Commenting on the tasks, Stapleton said, “It was impossible to reach the top shelf.

“However, I was able to stretch and tipple a bottle off the shelf below.”

He admits that he could not have the product of his choice and eventually had to ask a customer for assistance.

When it came to finding the nearest SAPS charge office, Stapleton said he had difficulty manoeuvring in and out of the car.

“The police at Kabega Police Station were very friendly and accommodating.”

Describing his trip to the post office he said it was a frightful experience as there was a “steepish” ramp, “My ‘soft, office hands’ needed to toughen up.”

When drawing money from an outdoor ATM he said he felt so low and exposed.

“I could not prevent ‘lurkers’ from seeing my pin number, and it was a bit of a challenge to see the keyboard. I could have been an easy target to rob.

“Using a public toilet was unbelievable,” he described.

“The passage to the toilet was very narrow.
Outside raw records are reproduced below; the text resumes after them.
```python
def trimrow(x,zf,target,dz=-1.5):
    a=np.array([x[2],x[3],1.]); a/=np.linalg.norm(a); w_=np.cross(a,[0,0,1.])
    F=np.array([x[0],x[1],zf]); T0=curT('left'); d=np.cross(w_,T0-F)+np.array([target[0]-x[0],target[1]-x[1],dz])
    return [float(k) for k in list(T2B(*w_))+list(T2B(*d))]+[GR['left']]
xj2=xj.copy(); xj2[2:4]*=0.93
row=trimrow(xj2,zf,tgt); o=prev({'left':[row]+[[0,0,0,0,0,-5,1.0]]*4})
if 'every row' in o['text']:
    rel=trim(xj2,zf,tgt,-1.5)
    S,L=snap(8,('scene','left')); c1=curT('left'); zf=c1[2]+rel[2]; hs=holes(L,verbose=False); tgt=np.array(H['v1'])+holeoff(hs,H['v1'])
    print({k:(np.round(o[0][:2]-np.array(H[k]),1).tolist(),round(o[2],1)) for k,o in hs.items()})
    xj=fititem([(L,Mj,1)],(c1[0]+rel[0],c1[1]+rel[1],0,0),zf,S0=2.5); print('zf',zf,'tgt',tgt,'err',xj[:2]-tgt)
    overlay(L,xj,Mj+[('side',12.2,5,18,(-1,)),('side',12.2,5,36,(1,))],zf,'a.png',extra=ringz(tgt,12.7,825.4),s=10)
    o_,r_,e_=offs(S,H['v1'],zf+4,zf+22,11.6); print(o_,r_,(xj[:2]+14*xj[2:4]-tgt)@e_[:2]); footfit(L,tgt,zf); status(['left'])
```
There wasn’t enough space; my elbows were knocking against the wall.”

To get access one needed a R2 coin, “I didn’t have one but I couldn’t turn the wheelchair in the passage so I had to reverse and call for help.”

Fortunately for him, his faithful driver was in close proximity.

“Once in the disabled toilet, I first had to juggle with my wallet, cell phone and water that I had bought,” he said.

He added that manoeuvring from chair to toilet and back was very difficult.

“My trip to the pharmacy was also a hassle. I was very wary of knocking delicate stuff. Luckily the pharmacist was very friendly and accommodating.

“The counter was very high though but fortunately I did not have to sign anything.”